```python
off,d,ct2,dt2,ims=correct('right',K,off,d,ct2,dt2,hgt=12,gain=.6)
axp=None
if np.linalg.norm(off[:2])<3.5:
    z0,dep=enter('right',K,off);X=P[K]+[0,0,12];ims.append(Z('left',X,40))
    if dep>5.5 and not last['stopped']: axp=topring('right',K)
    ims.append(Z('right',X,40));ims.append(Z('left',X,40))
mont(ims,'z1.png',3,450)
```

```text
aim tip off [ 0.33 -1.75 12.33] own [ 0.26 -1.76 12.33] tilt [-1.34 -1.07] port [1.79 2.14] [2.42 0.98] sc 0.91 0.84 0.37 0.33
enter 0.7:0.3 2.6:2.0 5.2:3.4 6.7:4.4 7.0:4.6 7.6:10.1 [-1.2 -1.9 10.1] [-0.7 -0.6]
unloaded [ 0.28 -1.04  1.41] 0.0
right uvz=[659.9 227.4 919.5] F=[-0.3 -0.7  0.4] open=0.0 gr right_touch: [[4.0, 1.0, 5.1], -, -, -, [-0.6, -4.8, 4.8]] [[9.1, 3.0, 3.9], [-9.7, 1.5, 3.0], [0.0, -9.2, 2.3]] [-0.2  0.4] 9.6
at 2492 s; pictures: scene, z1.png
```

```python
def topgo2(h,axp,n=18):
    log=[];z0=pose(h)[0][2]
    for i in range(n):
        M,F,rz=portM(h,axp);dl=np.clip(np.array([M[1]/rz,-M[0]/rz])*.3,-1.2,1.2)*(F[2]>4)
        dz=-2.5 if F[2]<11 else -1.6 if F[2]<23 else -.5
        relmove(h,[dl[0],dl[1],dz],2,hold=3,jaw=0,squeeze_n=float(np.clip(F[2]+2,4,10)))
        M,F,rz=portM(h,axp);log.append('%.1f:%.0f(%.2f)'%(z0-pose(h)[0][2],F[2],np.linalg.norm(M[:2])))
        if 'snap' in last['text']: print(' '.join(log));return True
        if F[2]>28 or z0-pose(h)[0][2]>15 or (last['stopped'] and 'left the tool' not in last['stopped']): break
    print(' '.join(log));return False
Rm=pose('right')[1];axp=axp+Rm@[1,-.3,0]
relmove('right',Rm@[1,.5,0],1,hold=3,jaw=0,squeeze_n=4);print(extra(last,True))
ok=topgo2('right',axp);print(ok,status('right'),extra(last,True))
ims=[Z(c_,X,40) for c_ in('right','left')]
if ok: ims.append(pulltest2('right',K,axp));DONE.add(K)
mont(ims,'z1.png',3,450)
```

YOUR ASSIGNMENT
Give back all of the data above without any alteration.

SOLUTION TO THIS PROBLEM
```python
off,d,ct2,dt2,ims=correct('right',K,off,d,ct2,dt2,hgt=12,gain=.6)
axp=None
if np.linalg.norm(off[:2])<3.5:
    z0,dep=enter('right',K,off);X=P[K]+[0,0,12];ims.append(Z('left',X,40))
    if dep>5.5 and not last['stopped']: axp=topring('right',K)
    ims.append(Z('right',X,40));ims.append(Z('left',X,40))
mont(ims,'z1.png',3,450)
```

```text
aim tip off [ 0.33 -1.75 12.33] own [ 0.26 -1.76 12.33] tilt [-1.34 -1.07] port [1.79 2.14] [2.42 0.98] sc 0.91 0.84 0.37 0.33
enter 0.7:0.3 2.6:2.0 5.2:3.4 6.7:4.4 7.0:4.6 7.6:10.1 [-1.2 -1.9 10.1] [-0.7 -0.6]
unloaded [ 0.28 -1.04  1.41] 0.0
right uvz=[659.9 227.4 919.5] F=[-0.3 -0.7  0.4] open=0.0 gr right_touch: [[4.0, 1.0, 5.1], -, -, -, [-0.6, -4.8, 4.8]] [[9.1, 3.0, 3.9], [-9.7, 1.5, 3.0], [0.0, -9.2, 2.3]] [-0.2  0.4] 9.6
at 2492 s; pictures: scene, z1.png
```

```python
def topgo2(h,axp,n=18):
    log=[];z0=pose(h)[0][2]
    for i in range(n):
        M,F,rz=portM(h,axp);dl=np.clip(np.array([M[1]/rz,-M[0]/rz])*.3,-1.2,1.2)*(F[2]>4)
        dz=-2.5 if F[2]<11 else -1.6 if F[2]<23 else -.5
        relmove(h,[dl[0],dl[1],dz],2,hold=3,jaw=0,squeeze_n=float(np.clip(F[2]+2,4,10)))
        M,F,rz=portM(h,axp);log.append('%.1f:%.0f(%.2f)'%(z0-pose(h)[0][2],F[2],np.linalg.norm(M[:2])))
        if 'snap' in last['text']: print(' '.join(log));return True
        if F[2]>28 or z0-pose(h)[0][2]>15 or (last['stopped'] and 'left the tool' not in last['stopped']): break
    print(' '.join(log));return False
Rm=pose('right')[1];axp=axp+Rm@[1,-.3,0]
relmove('right',Rm@[1,.5,0],1,hold=3,jaw=0,squeeze_n=4);print(extra(last,True))
ok=topgo2('right',axp);print(ok,status('right'),extra(last,True))
ims=[Z(c_,X,40) for c_ in('right','left')]
if ok: ims.append(pulltest2('right',K,axp));DONE.add(K)
mont(ims,'z1.png',3,450)
```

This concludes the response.